If you want to know what is arcsec -sqrt2 in terms of trigonometry, check out the explanations in the last paragraph; ahead in this section is the value of arcsecant(-sqrt2):

arcsec -sqrt2 = 3pi/4 rad = 135°
arcsecant -sqrt2 = 3pi/4 rad = 135 °
arcsecant of -sqrt2 = 3pi/4 radians = 135 degrees

Share on Facebook

The arcsec of -sqrt2 is 3pi/4 radians, and the value in degrees is 135°. To change the result from the unit radian to the unit degree multiply the angle by 180° / $\pi$ and obtain 135°.

Our results above contain fractions of pi for the results in radian, and are exact values otherwise.

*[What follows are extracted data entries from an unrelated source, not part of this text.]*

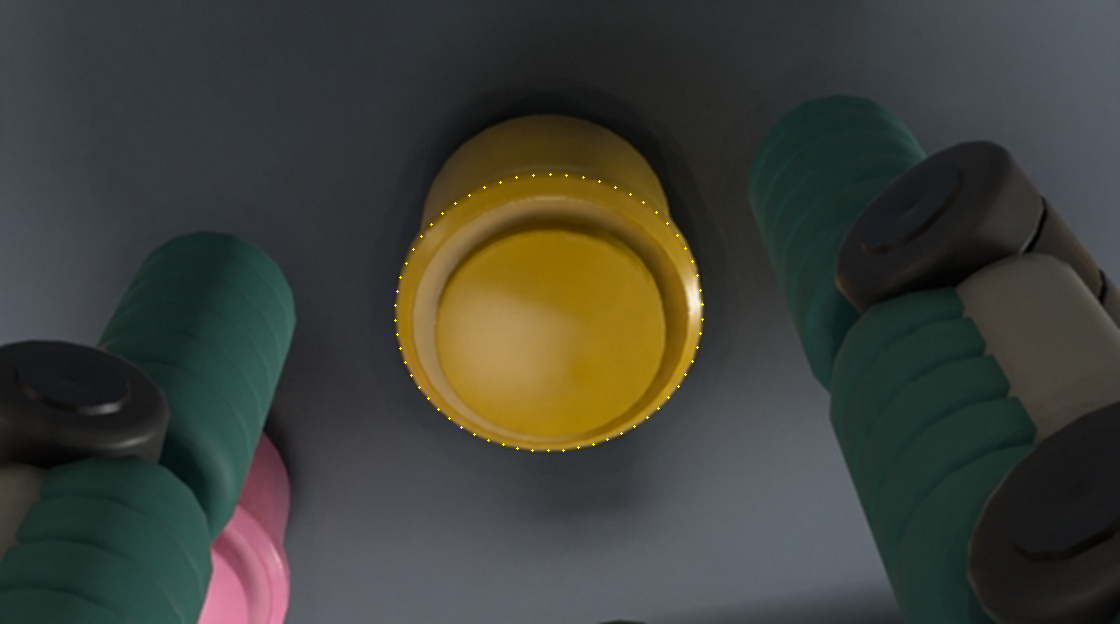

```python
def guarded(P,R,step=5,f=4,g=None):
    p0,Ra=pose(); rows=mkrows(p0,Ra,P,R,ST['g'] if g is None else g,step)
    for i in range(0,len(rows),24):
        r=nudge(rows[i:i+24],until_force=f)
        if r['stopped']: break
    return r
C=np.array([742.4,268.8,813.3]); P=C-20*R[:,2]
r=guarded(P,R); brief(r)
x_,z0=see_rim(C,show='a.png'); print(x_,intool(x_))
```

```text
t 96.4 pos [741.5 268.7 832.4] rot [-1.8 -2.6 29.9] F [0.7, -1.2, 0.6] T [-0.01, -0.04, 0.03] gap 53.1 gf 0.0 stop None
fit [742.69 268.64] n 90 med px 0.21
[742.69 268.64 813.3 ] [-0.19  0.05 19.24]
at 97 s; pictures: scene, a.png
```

If you compute arcsec(-sqrt2), and any other angle, using the calculator below, then the value will be rounded to ten decimal places.

To obtain the angle in degrees insert -sqrt2 as decimal in the field labelled “x”. However, if you want to be given the angle of sec -sqrt2 in radians, then you must press the swap units button.

Calculate arcsec x

A Really Cool Arcsecant Calculator and Useful Information! Please ReTweet. Click To TweetApart from the inverse of sec -sqrt2, similar trigonometric calculations include:

The identities of arcsecant -sqrt2 are as follows: arcsec(-sqrt2) =

  • $\frac{\pi}{2}$ – arccsc(-sqrt2) ⇔ 90°- arccsc(-sqrt2)
  • $\pi$ – arcsec(sqrt2) ⇔ 180° – arcsec(sqrt2)
  • arccos($\frac{1}{-\sqrt{2}}$)

The infinite series of arcsec -sqrt2 is: $\frac{\pi}{2} – \sum_{n=0}^{\infty}\frac{\binom{2n}{n}(-\sqrt{2})^{-(2n+1)}}{4^{n}(2n+1)}$.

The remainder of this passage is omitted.